Not as a player, in fact, I don’t even like him as a player. I quite dislike him, to be truthful.

Then we played Inter Milan and they wiped the floor. we got through. Somehow. walker played as well and played badly. He was dropped for Kyle Naughton, who, to be fair, was playing quite good at the time. Then came the international break. Walker returned to side vs. Swansea. less than month after that happened at Anfield, Walker took to the field vs. Everton.

Leighton Baines and Steven pienaar at the time were the best attacking left side in the league.

Walker single-handedly shut the two of them down. He hasn’t looked back since.

Then Man City came to the Lane.

It isn’t very often that you can attribute the rise or the fall of a career to one incident. You can attribute the fall of Kolo Toure’s career to an incident in the 2008 African Cup of Nations . Amr Zaki turns Toure inside out. He has never been the same since, although he has shown a little spark this season with Liverpool. With walker you can attribute the rise of his career to one incident in his career.

It was the 75th minute, the ball comes out to Walker and he has about 10 yards of room. Sound familiar? Arsenal at the Lane in 2011. Everyone though the same thing. “SHHHOOOTTT!!!!” But no, Walker saw there was a better option. Bale was to the right with space to run into. the closest City player was Nasri.

The old, impetuous Walker would have shot. It might have went in, it probably wouldn’t have went in.

He played another blinder versus Chelsea.

This season has been continued in much the same vein. Defensively speaking Walker has been rock solid. He has never been caught out of position, the odd time he is, he always recovers. We concede very little goal-scoring opportunities but if it’s down the right hand-side, Walker is always there to save us.
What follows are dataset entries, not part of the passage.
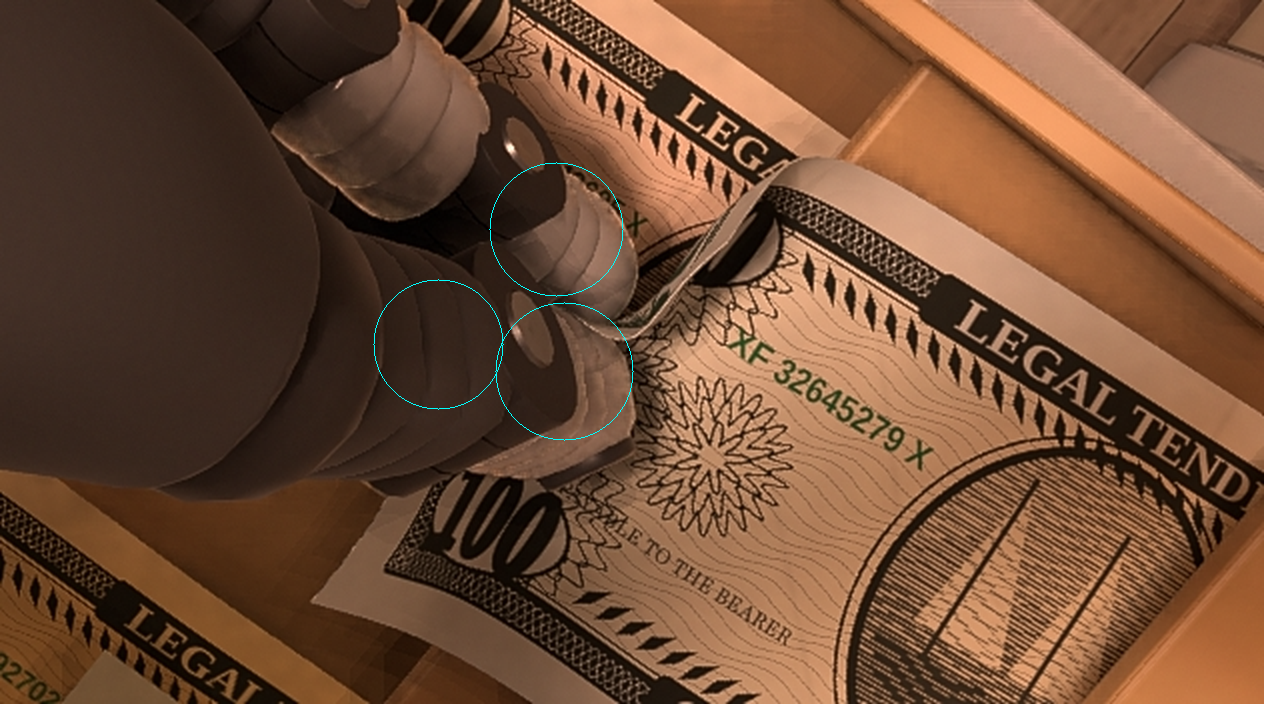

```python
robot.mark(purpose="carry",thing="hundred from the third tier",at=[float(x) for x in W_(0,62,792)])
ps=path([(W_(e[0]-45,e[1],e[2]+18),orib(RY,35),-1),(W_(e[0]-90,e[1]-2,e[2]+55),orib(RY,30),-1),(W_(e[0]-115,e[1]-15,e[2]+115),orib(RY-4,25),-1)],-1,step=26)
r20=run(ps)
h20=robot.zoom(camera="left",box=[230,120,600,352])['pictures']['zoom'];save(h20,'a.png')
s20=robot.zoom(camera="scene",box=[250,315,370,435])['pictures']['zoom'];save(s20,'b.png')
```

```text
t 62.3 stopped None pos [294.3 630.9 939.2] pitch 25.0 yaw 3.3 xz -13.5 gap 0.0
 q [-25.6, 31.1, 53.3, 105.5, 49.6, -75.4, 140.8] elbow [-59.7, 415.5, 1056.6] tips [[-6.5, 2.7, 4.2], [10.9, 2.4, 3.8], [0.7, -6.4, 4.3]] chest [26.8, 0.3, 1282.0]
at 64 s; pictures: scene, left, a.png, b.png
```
He has bulked up and now rarely losses an aerial duel. Offensively, walker has been phenomenal. He created 6 chances versus Fulham from right back. he had the most final third passes versus Fulham from right back. FROM RIGHT BACK! He also managed the most passes over the course of the season and has created the most chances.

Kyle walker hasn’t had it easy over the past two years but he got through all the baseless criticism and impetuous dismissals. This is my tribute to him, a player I’m proud to have on my team.